P135 Atopic dermatitis is associated with the clinical course of inflammatory bowel disease

Kim, K.W.(1)*;Koh, S.J.(2);Kang, H.W.(1);Park, H.(3);Ha, H.(4);Park, J.(5);Kim, K.(1);Jun, Y.(5);Lee, H.J.(2);Yoon, H.(5);Im, J.P.(2);Park, Y.S.(5);Kim, J.W.(1);Kim, J.S.(2);

(1)Seoul Metropolitan Government Seoul National University Boramae Medical Center, Department of Internal Medicine, Seoul, Korea- Republic Of;(2)Seoul National University College of Medicine, Department of Internal Medicine, Seoul, Korea- Republic Of;(3)Seoul Metropolitan Government Seoul National University Boramae Medical Center, Department of Dermatology, Seoul, Korea- Republic Of;(4)Seoul National University Hospital, Department of education and training, Seoul, Korea- Republic Of;(5)Seoul National University Bundang Hospital, Department of Internal Medicine, Seongnam-si, Korea- Republic Of; Seoul National University Inflammatory Bowel Disease Research Network (SIRN)

Background

There are a few studies about the relationship between inflammatory bowel disease (IBD) and atopic dermatitis (AD). It implies that both diseases have common pathophysiologic mechanisms and can affect each other. However, little information is available on the effect of AD on the clinical course of patients with IBD.

Methods

This is a multicenter, retrospective, observational study. Patients with concurrent IBD and AD were defined as case group. AD was defined as chronic eczematoid dermatosis diagnosed by dermatologists. Age-, gender-, and IBD subtype-matched patients without AD were included as reference group. The ratio of the case and reference group is 1:2.

Results

The numbers of patients in the case and reference group were 61 and 122, respectively.
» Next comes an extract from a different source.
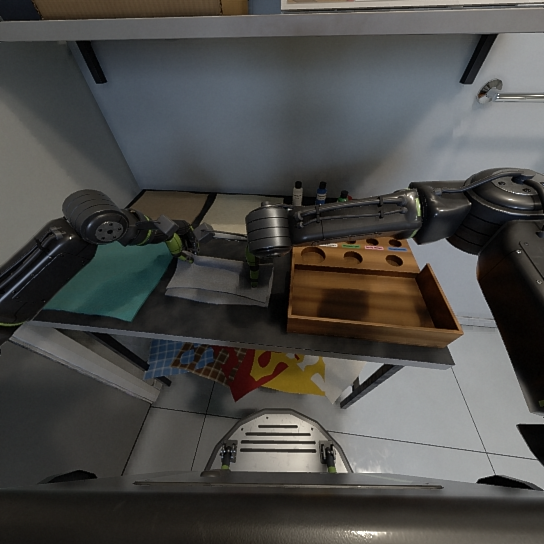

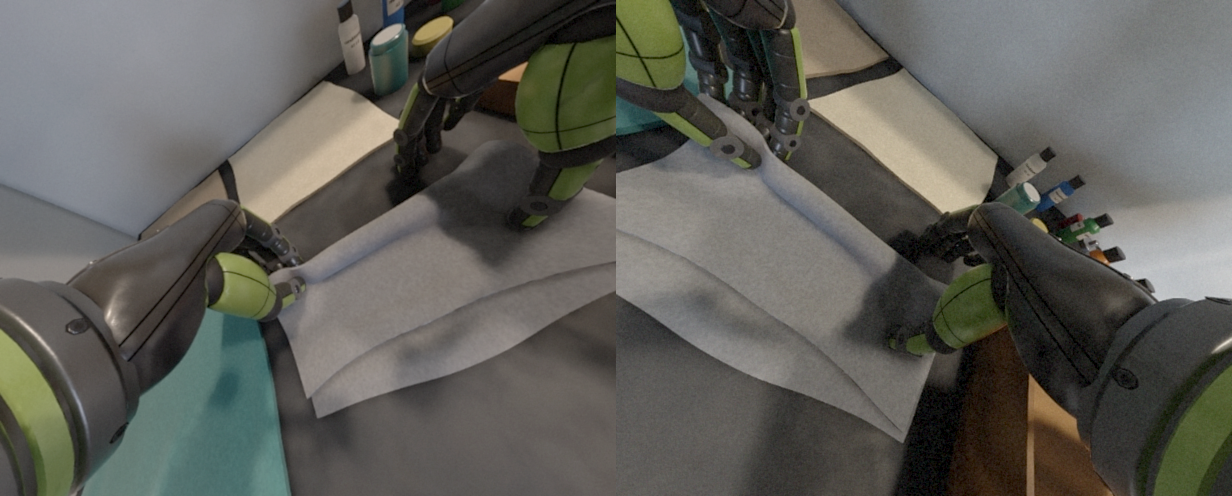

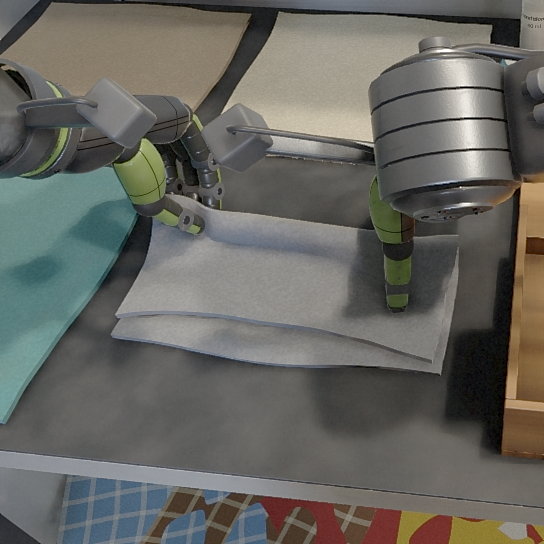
There was a significantly shorter biologics-free survival in the case group than that in the reference one after the multivariable adjusted Cox regression analysis with the onset age, disease duration, smoking status, use of steroid, use of immunomodulator, presence of other allergic diseases and initial disease severity [hazard ratio (HR) 1.743, 95% confidence interval (CI) 1.048-2.901, p = 0.032]. The trend was shown consistently in the subgroup analysis with ulcerative colitis (HR 4.769, 95% CI 1.625-13.995, p = 0.004), but not with Crohn’s disease (HR 1.393, 95% CI 0.736-2.636, p = 0.308).









Conclusion

AD showed a significant effect on the biologics-free survival of patients with IBD, especially UC. Further mechanistic research is required to elucidate the pathogenesis of AD on the clinical course of IBD.